NCJ Number
132120
Journal
Journal of Leisure Research Volume: 23 Issue: 3 Dated: (1991) Pages: 260-271
Date Published
1991
Length
12 pages
Annotation
Questionnaires were administered to 39 adolescent substance abusers who met the criteria for the diagnosis of "psychoactive substance abuse" and a control group of 81 non-substance abusing adolescents to test the hypothesis that adolescent substance abusers are more likely to experience leisure as boredom than non-substance abusers.
Abstract
Substance abusers were significantly more bored with leisure than the non-substance abusers, thereby supporting the hypothesis.
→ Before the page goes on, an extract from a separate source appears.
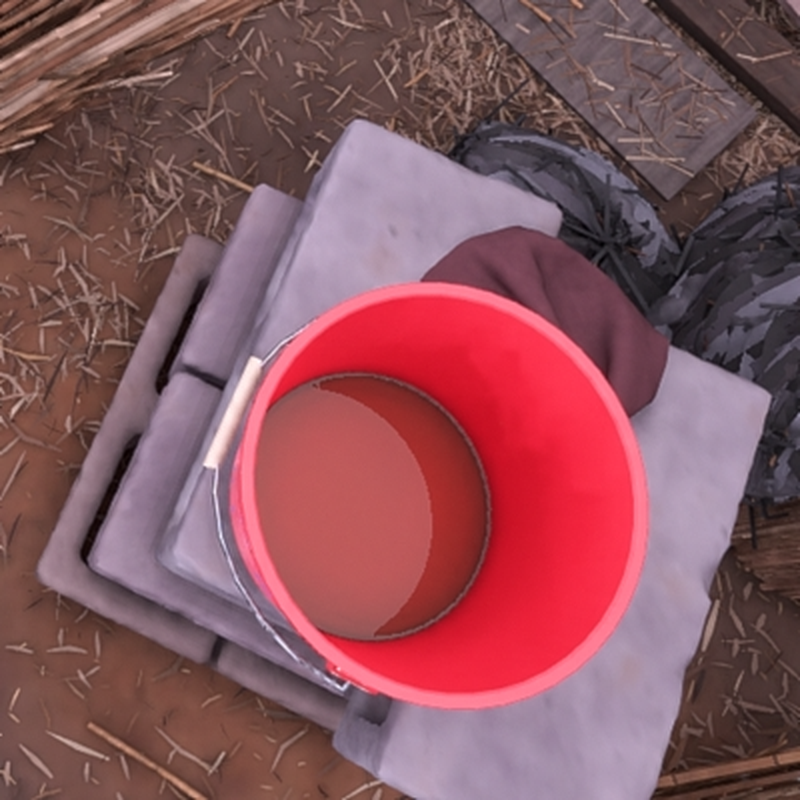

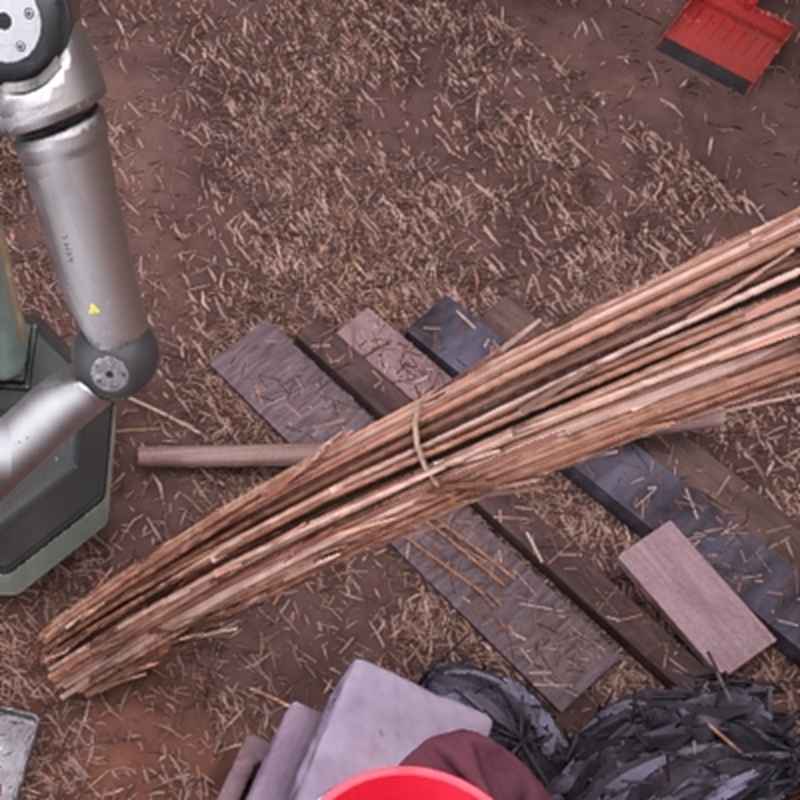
The two groups differed significantly from one another on ten leisure activities: substance abusers' participation frequency was significantly greater on the activities of football, baseball, gymnastics, skateboarding, rollerskating, attending concerts, and taking a drive; non-substance abusing subjects scored significantly higher on the activities of reading, playing tennis, and going to movies. If leisure activities fail to satisfy the need of substance abusers for optimal arousal, leisure boredom results, and drug use may be the only alternative. The findings suggest that a more experiential approach in treating adolescent substance abusers may be a preferable method for handling substance abuse than traditional cognitive and more passive approaches. 2 tables and 36 references (Author abstract modified)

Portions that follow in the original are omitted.